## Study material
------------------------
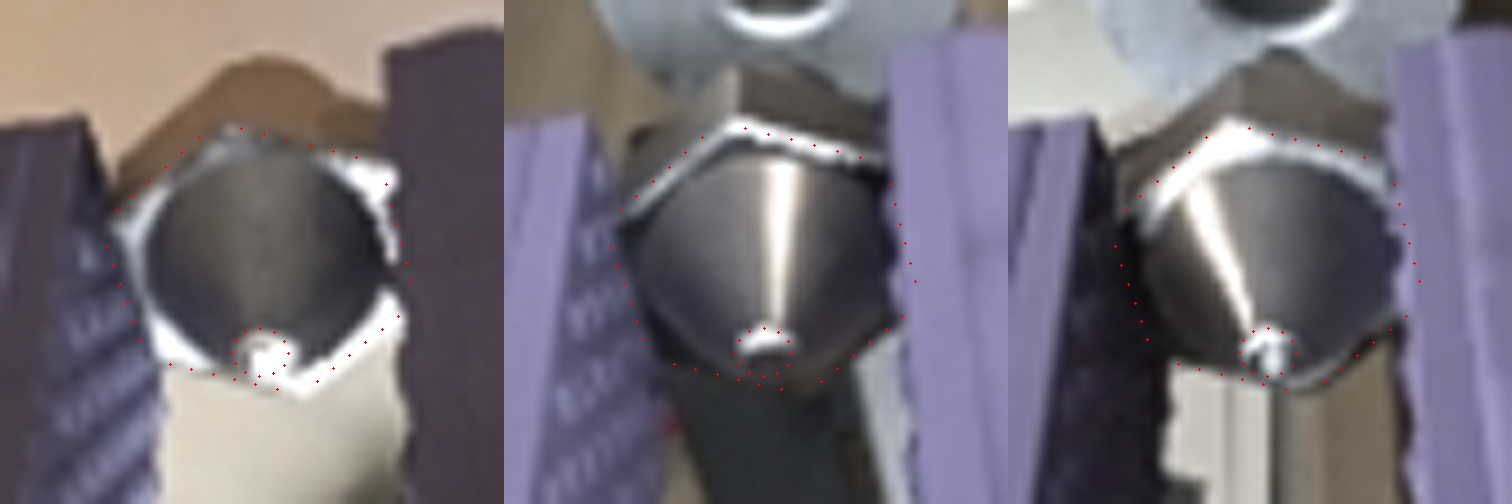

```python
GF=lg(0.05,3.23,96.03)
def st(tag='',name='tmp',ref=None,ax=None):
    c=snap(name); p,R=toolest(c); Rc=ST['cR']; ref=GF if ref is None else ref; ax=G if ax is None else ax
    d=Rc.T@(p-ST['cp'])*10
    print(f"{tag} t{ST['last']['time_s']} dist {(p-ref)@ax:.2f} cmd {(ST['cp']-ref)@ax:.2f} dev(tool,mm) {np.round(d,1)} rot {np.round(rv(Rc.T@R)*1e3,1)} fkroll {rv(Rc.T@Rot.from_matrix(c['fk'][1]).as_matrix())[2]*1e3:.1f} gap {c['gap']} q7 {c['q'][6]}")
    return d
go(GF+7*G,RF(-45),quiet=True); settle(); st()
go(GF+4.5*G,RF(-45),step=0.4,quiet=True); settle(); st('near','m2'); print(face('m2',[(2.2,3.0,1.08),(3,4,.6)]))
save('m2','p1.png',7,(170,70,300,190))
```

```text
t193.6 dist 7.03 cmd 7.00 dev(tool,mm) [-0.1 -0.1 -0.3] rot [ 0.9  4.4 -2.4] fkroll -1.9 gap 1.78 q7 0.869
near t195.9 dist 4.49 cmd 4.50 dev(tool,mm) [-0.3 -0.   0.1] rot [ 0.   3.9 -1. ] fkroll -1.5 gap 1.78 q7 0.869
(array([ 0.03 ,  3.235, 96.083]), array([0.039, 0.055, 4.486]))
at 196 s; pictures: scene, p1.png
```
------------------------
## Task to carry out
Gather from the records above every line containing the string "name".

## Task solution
def st(tag='',name='tmp',ref=None,ax=None):
    c=snap(name); p,R=toolest(c); Rc=ST['cR']; ref=GF if ref is None else ref; ax=G if ax is None else ax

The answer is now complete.